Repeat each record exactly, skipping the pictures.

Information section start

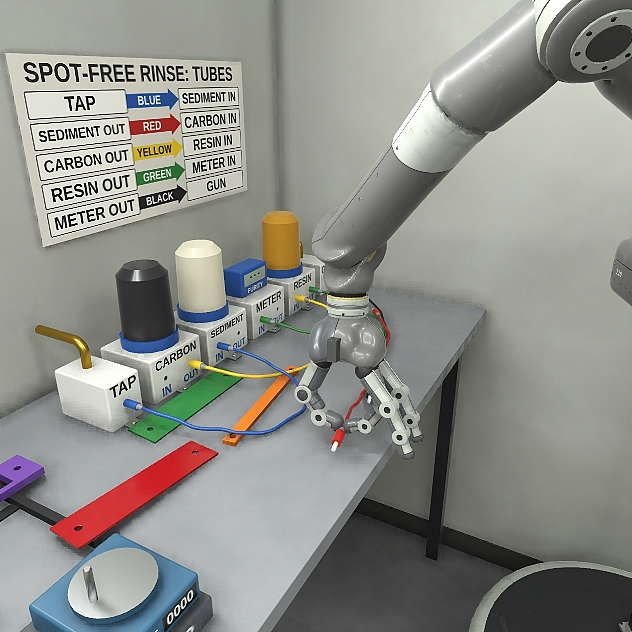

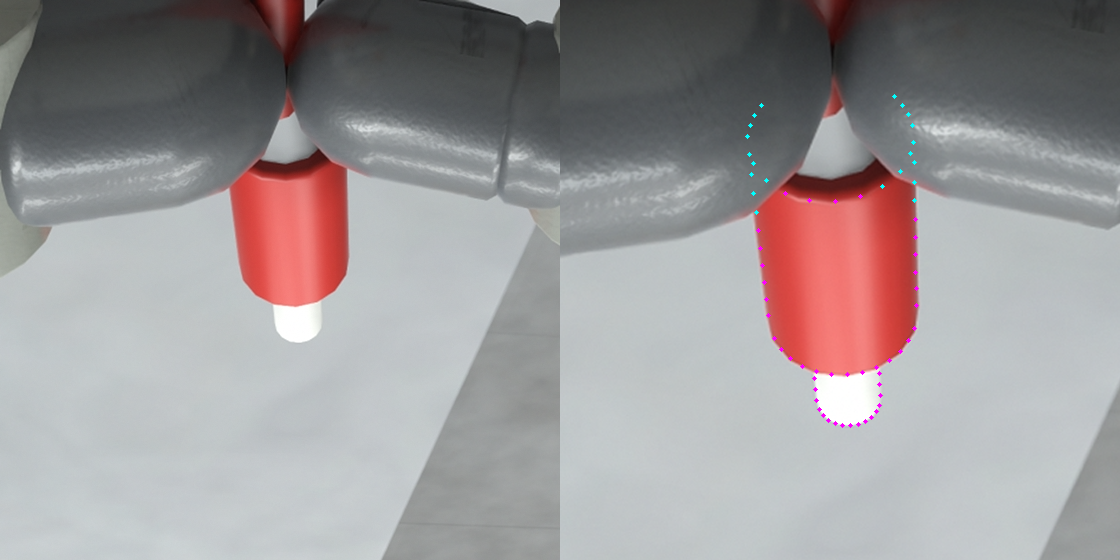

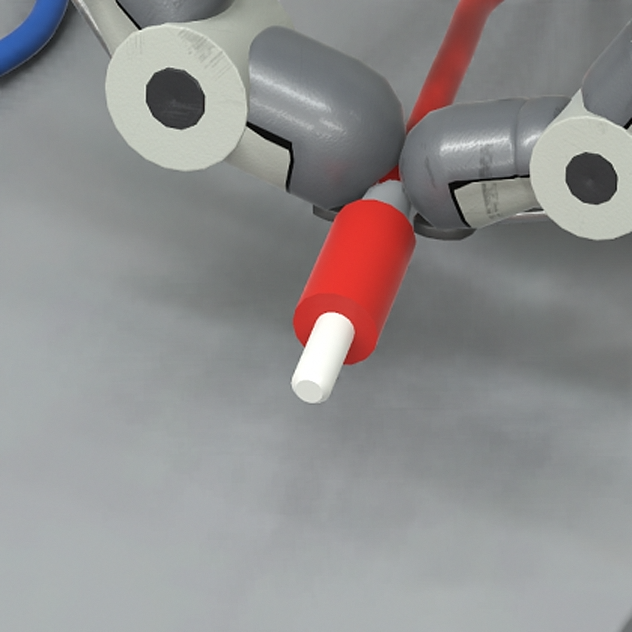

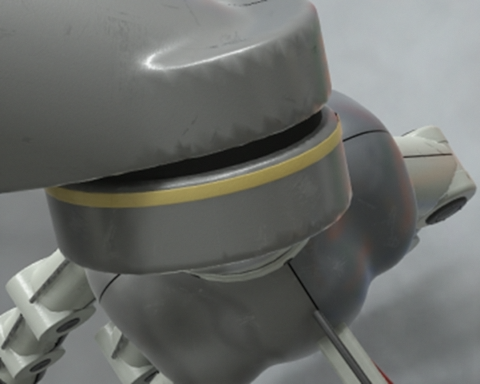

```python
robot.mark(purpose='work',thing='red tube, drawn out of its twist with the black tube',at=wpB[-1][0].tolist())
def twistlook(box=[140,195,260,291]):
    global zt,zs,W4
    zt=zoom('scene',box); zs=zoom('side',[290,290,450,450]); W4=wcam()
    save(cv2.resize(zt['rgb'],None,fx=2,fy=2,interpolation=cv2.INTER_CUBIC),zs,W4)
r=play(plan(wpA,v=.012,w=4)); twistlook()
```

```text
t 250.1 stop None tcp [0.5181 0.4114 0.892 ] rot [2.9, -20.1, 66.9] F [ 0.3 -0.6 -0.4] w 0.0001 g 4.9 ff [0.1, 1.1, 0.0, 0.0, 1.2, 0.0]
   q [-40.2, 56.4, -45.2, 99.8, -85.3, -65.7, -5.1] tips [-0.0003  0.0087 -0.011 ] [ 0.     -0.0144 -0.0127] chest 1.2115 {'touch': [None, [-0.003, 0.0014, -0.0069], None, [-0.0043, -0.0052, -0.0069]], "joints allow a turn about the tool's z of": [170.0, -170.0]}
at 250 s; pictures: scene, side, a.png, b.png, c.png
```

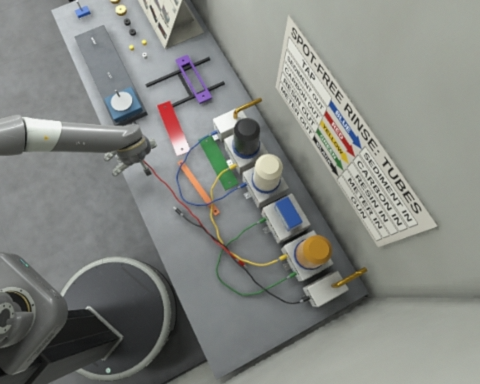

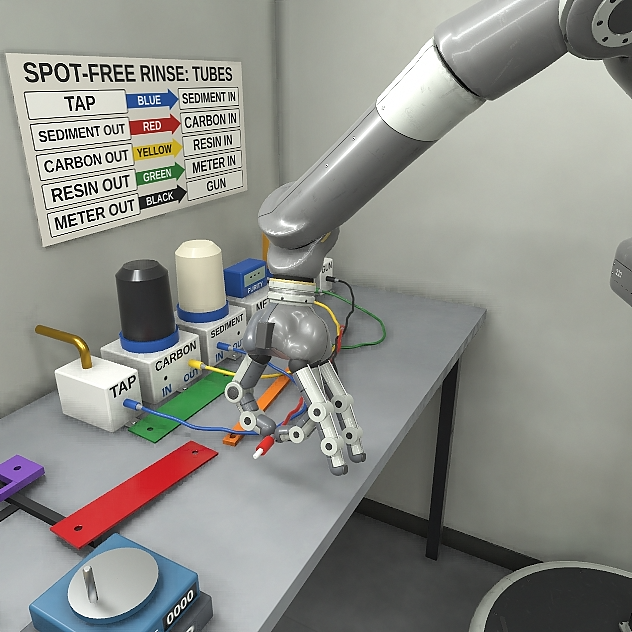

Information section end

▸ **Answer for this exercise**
```python
robot.mark(purpose='work',thing='red tube, drawn out of its twist with the black tube',at=wpB[-1][0].tolist())
def twistlook(box=[140,195,260,291]):
    global zt,zs,W4
    zt=zoom('scene',box); zs=zoom('side',[290,290,450,450]); W4=wcam()
    save(cv2.resize(zt['rgb'],None,fx=2,fy=2,interpolation=cv2.INTER_CUBIC),zs,W4)
r=play(plan(wpA,v=.012,w=4)); twistlook()
```

```text
t 250.1 stop None tcp [0.5181 0.4114 0.892 ] rot [2.9, -20.1, 66.9] F [ 0.3 -0.6 -0.4] w 0.0001 g 4.9 ff [0.1, 1.1, 0.0, 0.0, 1.2, 0.0]
   q [-40.2, 56.4, -45.2, 99.8, -85.3, -65.7, -5.1] tips [-0.0003  0.0087 -0.011 ] [ 0.     -0.0144 -0.0127] chest 1.2115 {'touch': [None, [-0.003, 0.0014, -0.0069], None, [-0.0043, -0.0052, -0.0069]], "joints allow a turn about the tool's z of": [170.0, -170.0]}
at 250 s; pictures: scene, side, a.png, b.png, c.png
```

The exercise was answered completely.